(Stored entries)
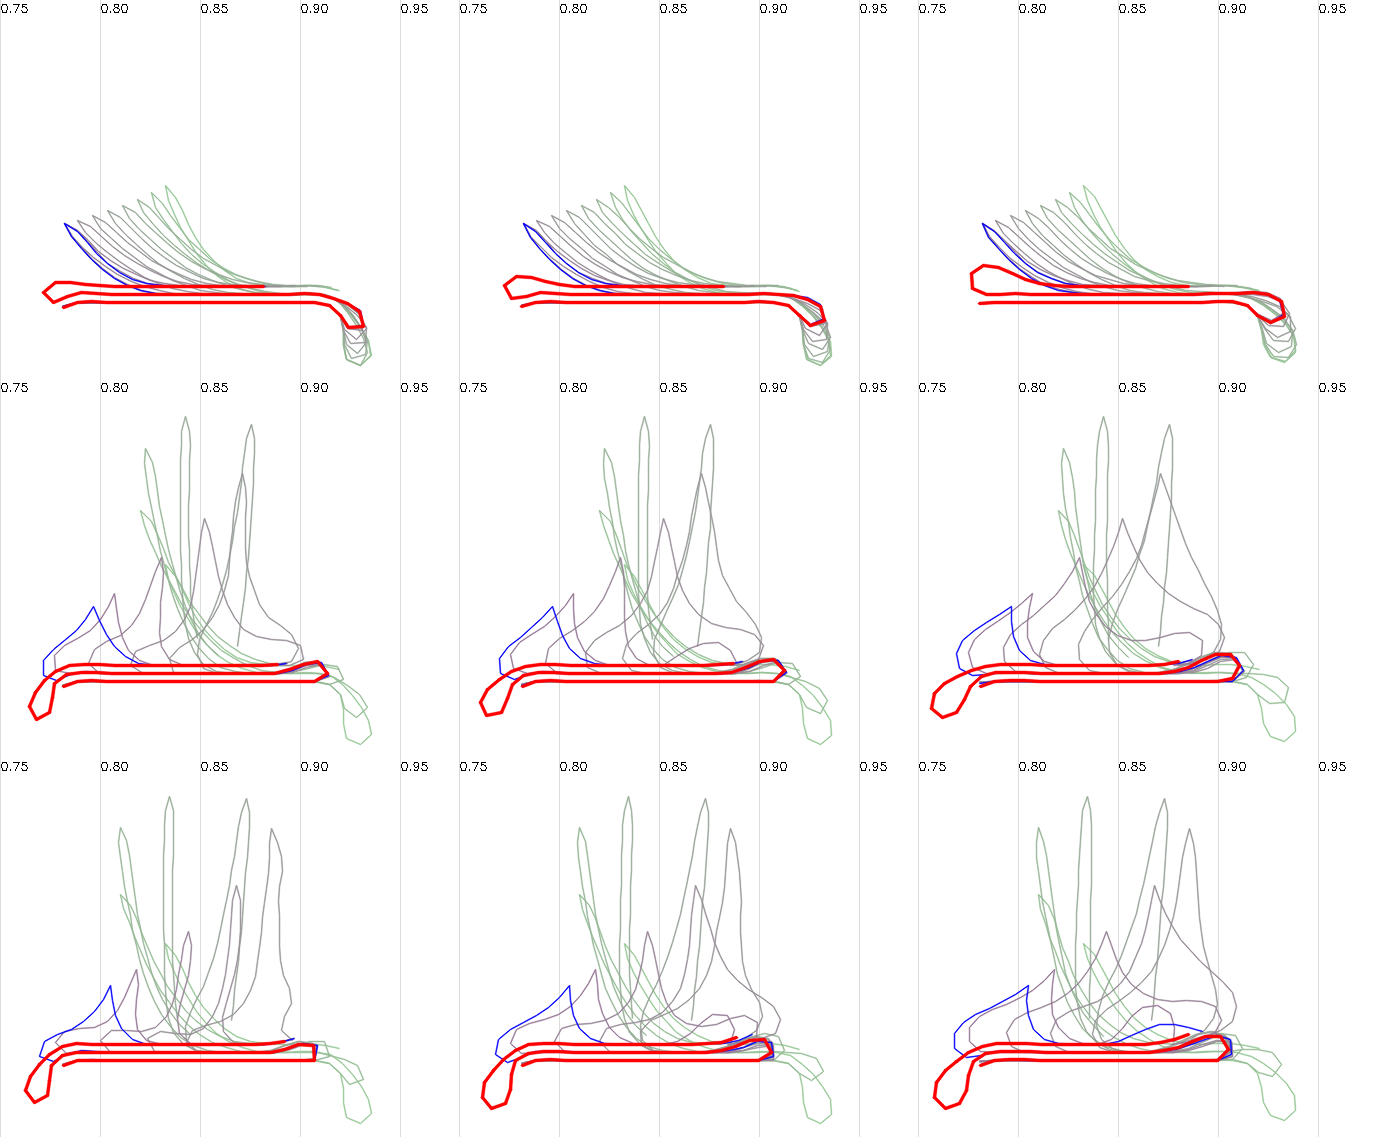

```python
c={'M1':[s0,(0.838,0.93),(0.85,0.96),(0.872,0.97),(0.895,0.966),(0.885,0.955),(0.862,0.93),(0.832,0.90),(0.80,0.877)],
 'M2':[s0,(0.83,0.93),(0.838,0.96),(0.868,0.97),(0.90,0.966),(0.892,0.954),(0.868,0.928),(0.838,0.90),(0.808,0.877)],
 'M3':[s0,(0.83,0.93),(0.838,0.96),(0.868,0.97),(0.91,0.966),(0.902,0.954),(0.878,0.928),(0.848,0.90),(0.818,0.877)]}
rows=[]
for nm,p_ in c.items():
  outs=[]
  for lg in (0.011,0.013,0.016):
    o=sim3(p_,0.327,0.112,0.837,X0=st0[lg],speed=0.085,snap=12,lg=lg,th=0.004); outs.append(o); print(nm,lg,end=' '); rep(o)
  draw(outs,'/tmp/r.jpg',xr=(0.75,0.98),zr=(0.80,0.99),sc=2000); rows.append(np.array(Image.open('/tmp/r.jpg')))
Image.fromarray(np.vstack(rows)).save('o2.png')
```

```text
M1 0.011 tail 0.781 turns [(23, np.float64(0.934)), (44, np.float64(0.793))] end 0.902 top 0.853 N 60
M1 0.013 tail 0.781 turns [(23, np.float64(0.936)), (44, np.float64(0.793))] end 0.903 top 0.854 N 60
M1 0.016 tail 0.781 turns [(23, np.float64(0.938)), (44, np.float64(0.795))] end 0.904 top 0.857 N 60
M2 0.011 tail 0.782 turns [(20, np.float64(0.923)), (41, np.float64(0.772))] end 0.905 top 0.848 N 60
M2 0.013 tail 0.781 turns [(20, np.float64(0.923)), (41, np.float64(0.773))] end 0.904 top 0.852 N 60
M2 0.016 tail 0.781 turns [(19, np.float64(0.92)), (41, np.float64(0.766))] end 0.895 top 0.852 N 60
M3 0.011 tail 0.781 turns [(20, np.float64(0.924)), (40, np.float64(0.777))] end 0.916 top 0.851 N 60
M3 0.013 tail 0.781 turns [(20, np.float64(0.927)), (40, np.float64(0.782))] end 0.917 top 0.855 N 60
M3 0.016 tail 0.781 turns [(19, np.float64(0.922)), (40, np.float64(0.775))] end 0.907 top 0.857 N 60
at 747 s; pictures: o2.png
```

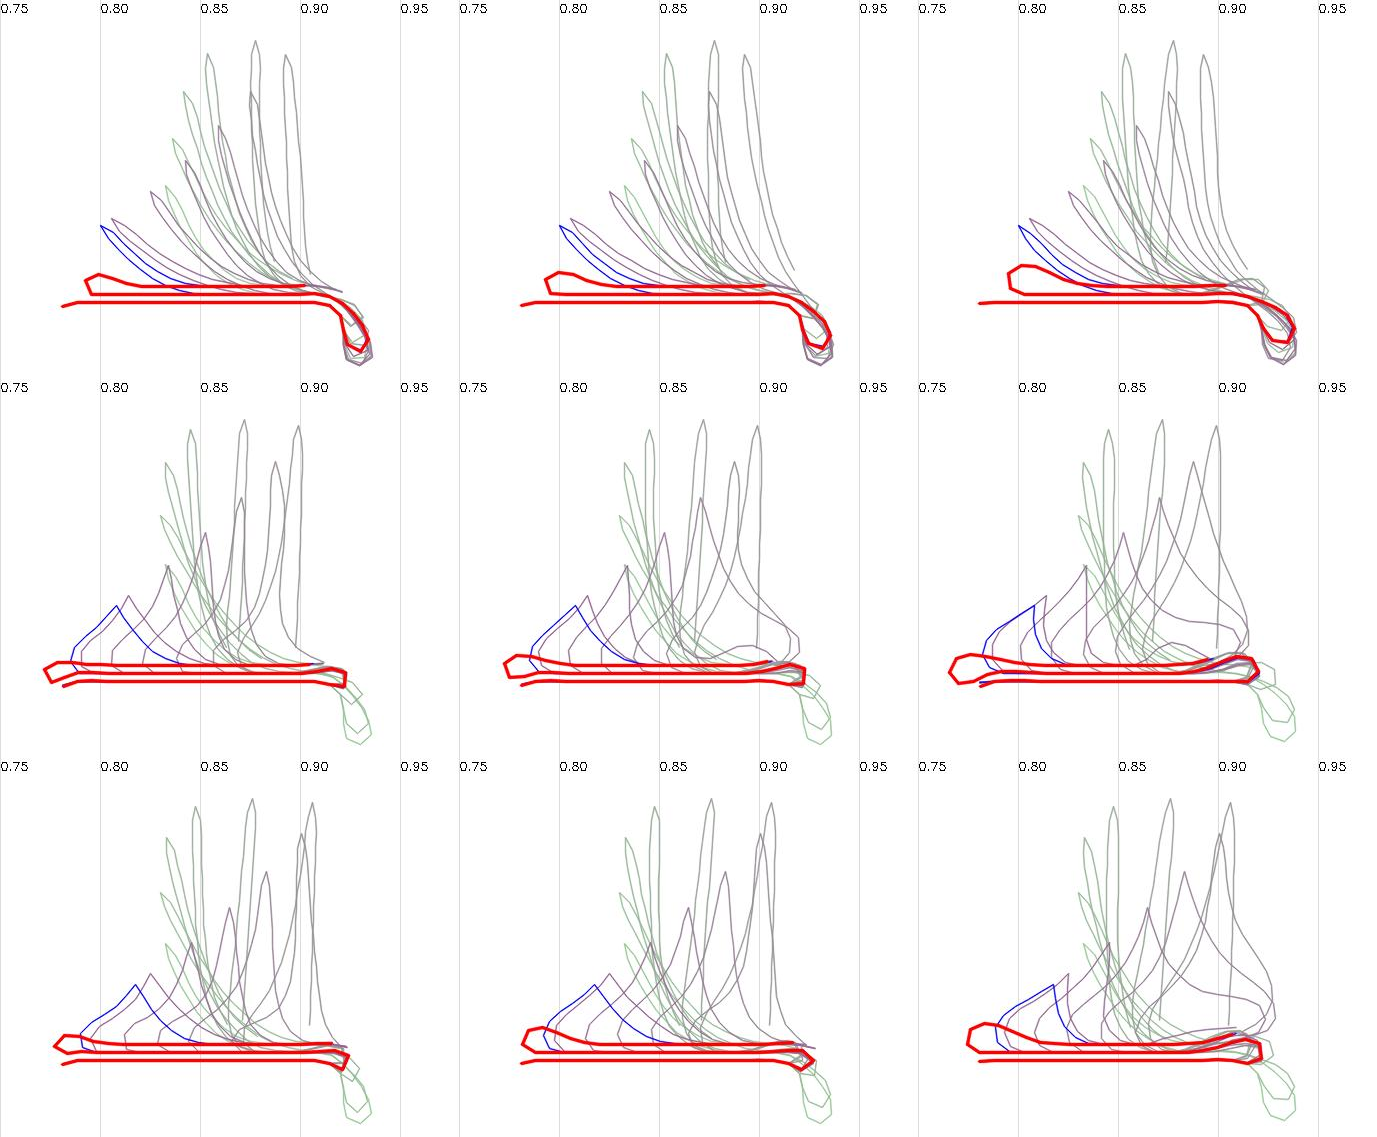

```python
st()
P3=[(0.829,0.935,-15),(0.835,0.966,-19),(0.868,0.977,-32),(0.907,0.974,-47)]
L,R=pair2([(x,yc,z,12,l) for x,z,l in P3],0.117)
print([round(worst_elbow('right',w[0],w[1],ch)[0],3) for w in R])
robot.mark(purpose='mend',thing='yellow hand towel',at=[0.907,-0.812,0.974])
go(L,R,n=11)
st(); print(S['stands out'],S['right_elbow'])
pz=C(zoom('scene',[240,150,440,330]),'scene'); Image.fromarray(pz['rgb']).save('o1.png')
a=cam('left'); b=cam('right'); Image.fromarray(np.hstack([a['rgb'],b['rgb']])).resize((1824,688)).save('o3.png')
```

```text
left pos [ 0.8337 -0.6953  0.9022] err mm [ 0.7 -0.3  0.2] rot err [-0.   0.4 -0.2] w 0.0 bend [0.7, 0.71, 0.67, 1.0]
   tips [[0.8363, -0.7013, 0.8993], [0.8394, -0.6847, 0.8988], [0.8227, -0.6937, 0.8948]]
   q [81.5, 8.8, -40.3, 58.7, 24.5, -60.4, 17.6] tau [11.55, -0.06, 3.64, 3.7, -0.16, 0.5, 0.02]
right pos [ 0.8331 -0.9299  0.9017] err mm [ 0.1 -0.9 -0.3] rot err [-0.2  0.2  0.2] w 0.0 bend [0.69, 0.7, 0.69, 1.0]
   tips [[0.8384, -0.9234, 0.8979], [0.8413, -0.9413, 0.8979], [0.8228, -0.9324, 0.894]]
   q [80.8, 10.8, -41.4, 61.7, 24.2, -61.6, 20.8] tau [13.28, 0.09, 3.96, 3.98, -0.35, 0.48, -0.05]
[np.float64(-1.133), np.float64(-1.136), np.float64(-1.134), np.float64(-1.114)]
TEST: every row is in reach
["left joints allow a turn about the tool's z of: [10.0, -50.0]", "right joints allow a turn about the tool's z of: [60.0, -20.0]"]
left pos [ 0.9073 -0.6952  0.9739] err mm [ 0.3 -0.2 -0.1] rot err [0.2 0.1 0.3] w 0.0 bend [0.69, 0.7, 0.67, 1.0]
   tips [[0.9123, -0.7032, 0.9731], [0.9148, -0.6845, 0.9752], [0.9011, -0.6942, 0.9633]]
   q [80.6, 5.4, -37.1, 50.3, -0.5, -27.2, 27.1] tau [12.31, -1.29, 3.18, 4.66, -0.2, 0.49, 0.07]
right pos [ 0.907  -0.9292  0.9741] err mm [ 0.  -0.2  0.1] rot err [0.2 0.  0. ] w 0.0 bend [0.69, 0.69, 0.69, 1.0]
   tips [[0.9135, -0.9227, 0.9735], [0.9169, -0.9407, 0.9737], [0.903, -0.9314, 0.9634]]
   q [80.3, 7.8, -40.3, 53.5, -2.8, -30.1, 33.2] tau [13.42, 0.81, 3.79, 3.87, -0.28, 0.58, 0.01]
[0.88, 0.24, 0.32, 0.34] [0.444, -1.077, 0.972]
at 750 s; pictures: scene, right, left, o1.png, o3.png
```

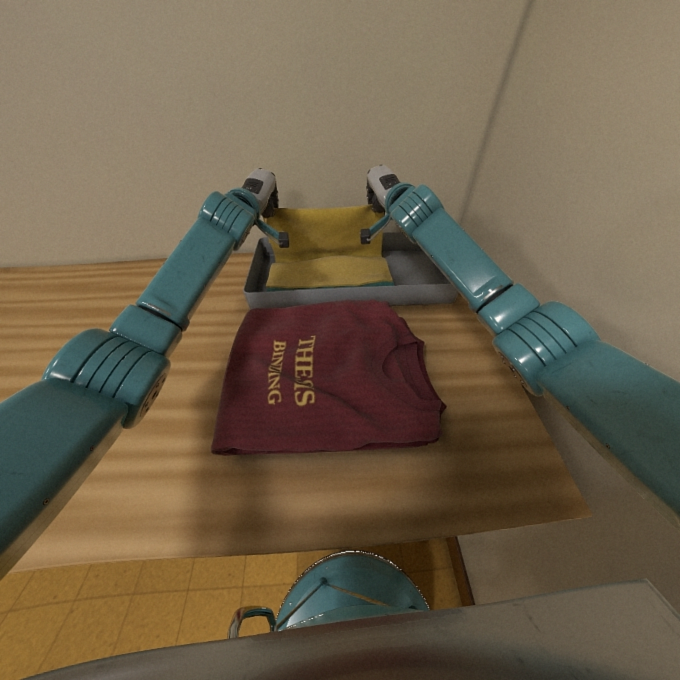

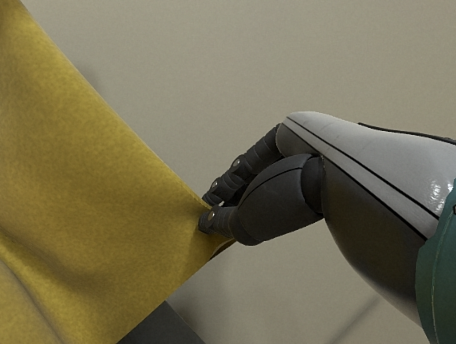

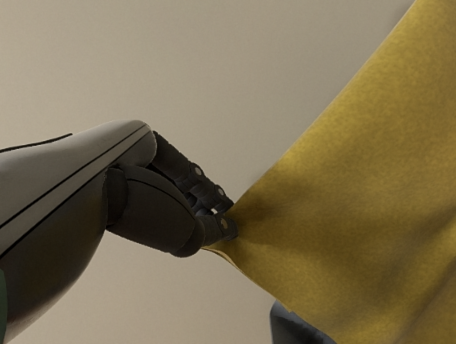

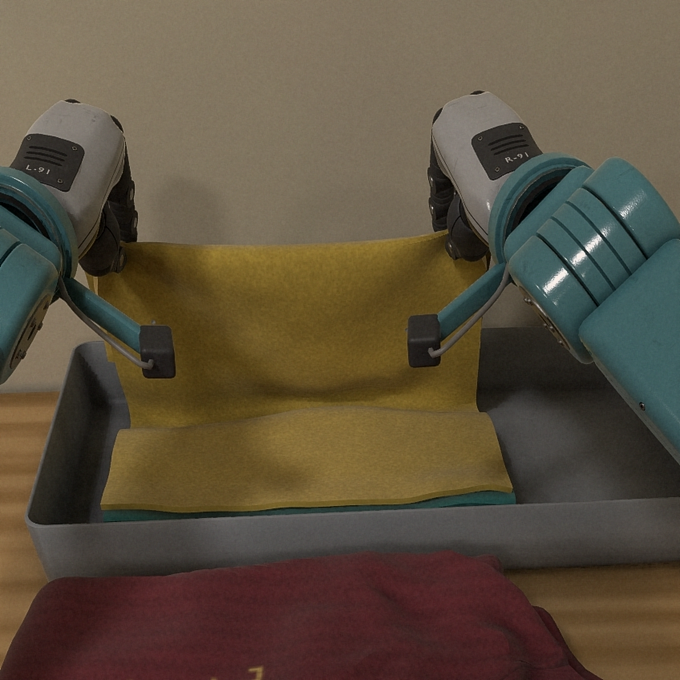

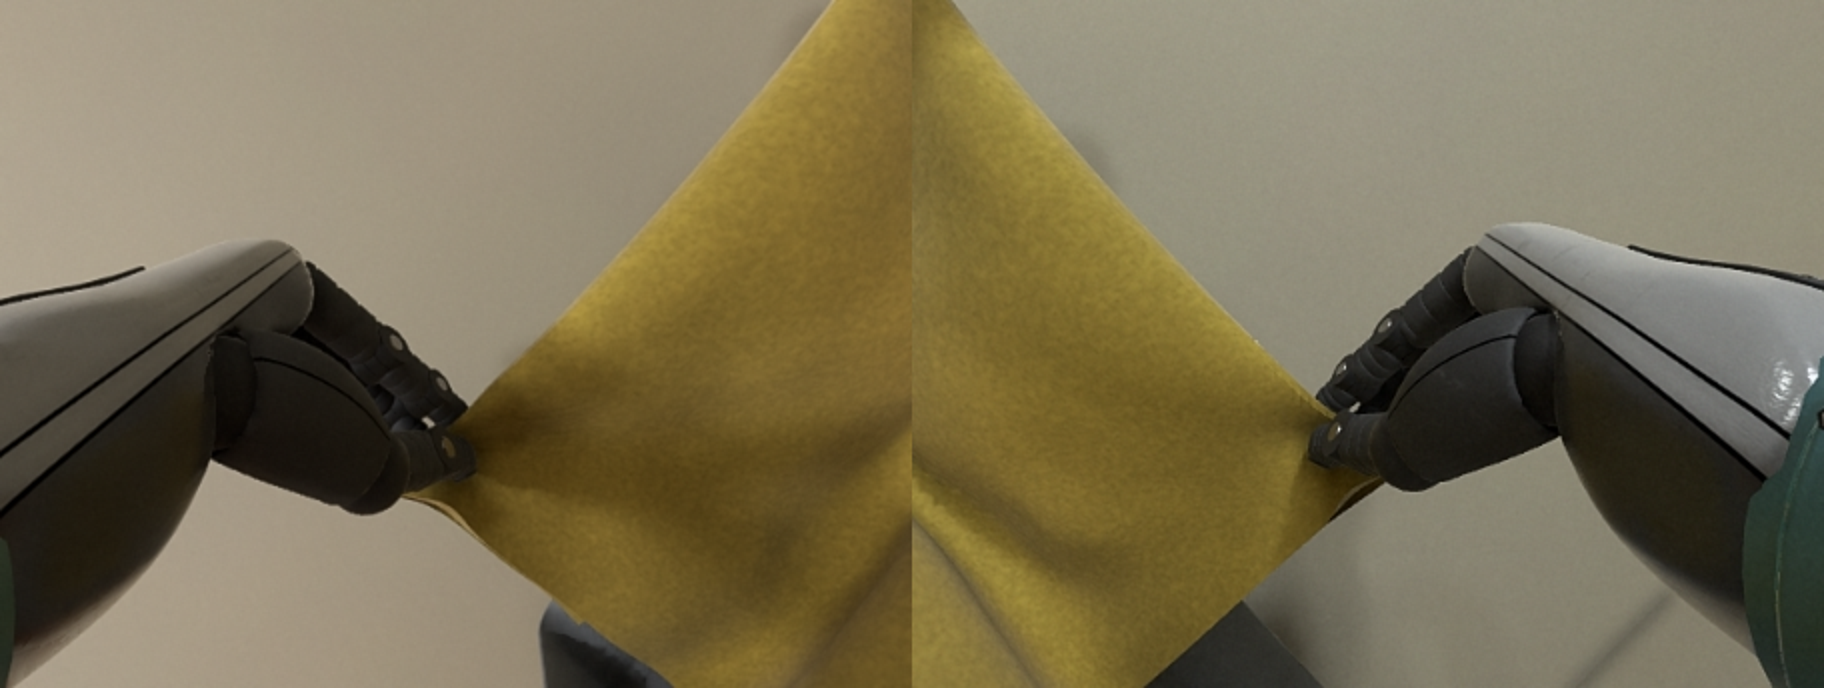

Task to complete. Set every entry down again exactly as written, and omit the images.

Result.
```python
c={'M1':[s0,(0.838,0.93),(0.85,0.96),(0.872,0.97),(0.895,0.966),(0.885,0.955),(0.862,0.93),(0.832,0.90),(0.80,0.877)],
 'M2':[s0,(0.83,0.93),(0.838,0.96),(0.868,0.97),(0.90,0.966),(0.892,0.954),(0.868,0.928),(0.838,0.90),(0.808,0.877)],
 'M3':[s0,(0.83,0.93),(0.838,0.96),(0.868,0.97),(0.91,0.966),(0.902,0.954),(0.878,0.928),(0.848,0.90),(0.818,0.877)]}
rows=[]
for nm,p_ in c.items():
  outs=[]
  for lg in (0.011,0.013,0.016):
    o=sim3(p_,0.327,0.112,0.837,X0=st0[lg],speed=0.085,snap=12,lg=lg,th=0.004); outs.append(o); print(nm,lg,end=' '); rep(o)
  draw(outs,'/tmp/r.jpg',xr=(0.75,0.98),zr=(0.80,0.99),sc=2000); rows.append(np.array(Image.open('/tmp/r.jpg')))
Image.fromarray(np.vstack(rows)).save('o2.png')
```

```text
M1 0.011 tail 0.781 turns [(23, np.float64(0.934)), (44, np.float64(0.793))] end 0.902 top 0.853 N 60
M1 0.013 tail 0.781 turns [(23, np.float64(0.936)), (44, np.float64(0.793))] end 0.903 top 0.854 N 60
M1 0.016 tail 0.781 turns [(23, np.float64(0.938)), (44, np.float64(0.795))] end 0.904 top 0.857 N 60
M2 0.011 tail 0.782 turns [(20, np.float64(0.923)), (41, np.float64(0.772))] end 0.905 top 0.848 N 60
M2 0.013 tail 0.781 turns [(20, np.float64(0.923)), (41, np.float64(0.773))] end 0.904 top 0.852 N 60
M2 0.016 tail 0.781 turns [(19, np.float64(0.92)), (41, np.float64(0.766))] end 0.895 top 0.852 N 60
M3 0.011 tail 0.781 turns [(20, np.float64(0.924)), (40, np.float64(0.777))] end 0.916 top 0.851 N 60
M3 0.013 tail 0.781 turns [(20, np.float64(0.927)), (40, np.float64(0.782))] end 0.917 top 0.855 N 60
M3 0.016 tail 0.781 turns [(19, np.float64(0.922)), (40, np.float64(0.775))] end 0.907 top 0.857 N 60
at 747 s; pictures: o2.png
```


```python
st()
P3=[(0.829,0.935,-15),(0.835,0.966,-19),(0.868,0.977,-32),(0.907,0.974,-47)]
L,R=pair2([(x,yc,z,12,l) for x,z,l in P3],0.117)
print([round(worst_elbow('right',w[0],w[1],ch)[0],3) for w in R])
robot.mark(purpose='mend',thing='yellow hand towel',at=[0.907,-0.812,0.974])
go(L,R,n=11)
st(); print(S['stands out'],S['right_elbow'])
pz=C(zoom('scene',[240,150,440,330]),'scene'); Image.fromarray(pz['rgb']).save('o1.png')
a=cam('left'); b=cam('right'); Image.fromarray(np.hstack([a['rgb'],b['rgb']])).resize((1824,688)).save('o3.png')
```

```text
left pos [ 0.8337 -0.6953  0.9022] err mm [ 0.7 -0.3  0.2] rot err [-0.   0.4 -0.2] w 0.0 bend [0.7, 0.71, 0.67, 1.0]
   tips [[0.8363, -0.7013, 0.8993], [0.8394, -0.6847, 0.8988], [0.8227, -0.6937, 0.8948]]
   q [81.5, 8.8, -40.3, 58.7, 24.5, -60.4, 17.6] tau [11.55, -0.06, 3.64, 3.7, -0.16, 0.5, 0.02]
right pos [ 0.8331 -0.9299  0.9017] err mm [ 0.1 -0.9 -0.3] rot err [-0.2  0.2  0.2] w 0.0 bend [0.69, 0.7, 0.69, 1.0]
   tips [[0.8384, -0.9234, 0.8979], [0.8413, -0.9413, 0.8979], [0.8228, -0.9324, 0.894]]
   q [80.8, 10.8, -41.4, 61.7, 24.2, -61.6, 20.8] tau [13.28, 0.09, 3.96, 3.98, -0.35, 0.48, -0.05]
[np.float64(-1.133), np.float64(-1.136), np.float64(-1.134), np.float64(-1.114)]
TEST: every row is in reach
["left joints allow a turn about the tool's z of: [10.0, -50.0]", "right joints allow a turn about the tool's z of: [60.0, -20.0]"]
left pos [ 0.9073 -0.6952  0.9739] err mm [ 0.3 -0.2 -0.1] rot err [0.2 0.1 0.3] w 0.0 bend [0.69, 0.7, 0.67, 1.0]
   tips [[0.9123, -0.7032, 0.9731], [0.9148, -0.6845, 0.9752], [0.9011, -0.6942, 0.9633]]
   q [80.6, 5.4, -37.1, 50.3, -0.5, -27.2, 27.1] tau [12.31, -1.29, 3.18, 4.66, -0.2, 0.49, 0.07]
right pos [ 0.907  -0.9292  0.9741] err mm [ 0.  -0.2  0.1] rot err [0.2 0.  0. ] w 0.0 bend [0.69, 0.69, 0.69, 1.0]
   tips [[0.9135, -0.9227, 0.9735], [0.9169, -0.9407, 0.9737], [0.903, -0.9314, 0.9634]]
   q [80.3, 7.8, -40.3, 53.5, -2.8, -30.1, 33.2] tau [13.42, 0.81, 3.79, 3.87, -0.28, 0.58, 0.01]
[0.88, 0.24, 0.32, 0.34] [0.444, -1.077, 0.972]
at 750 s; pictures: scene, right, left, o1.png, o3.png
```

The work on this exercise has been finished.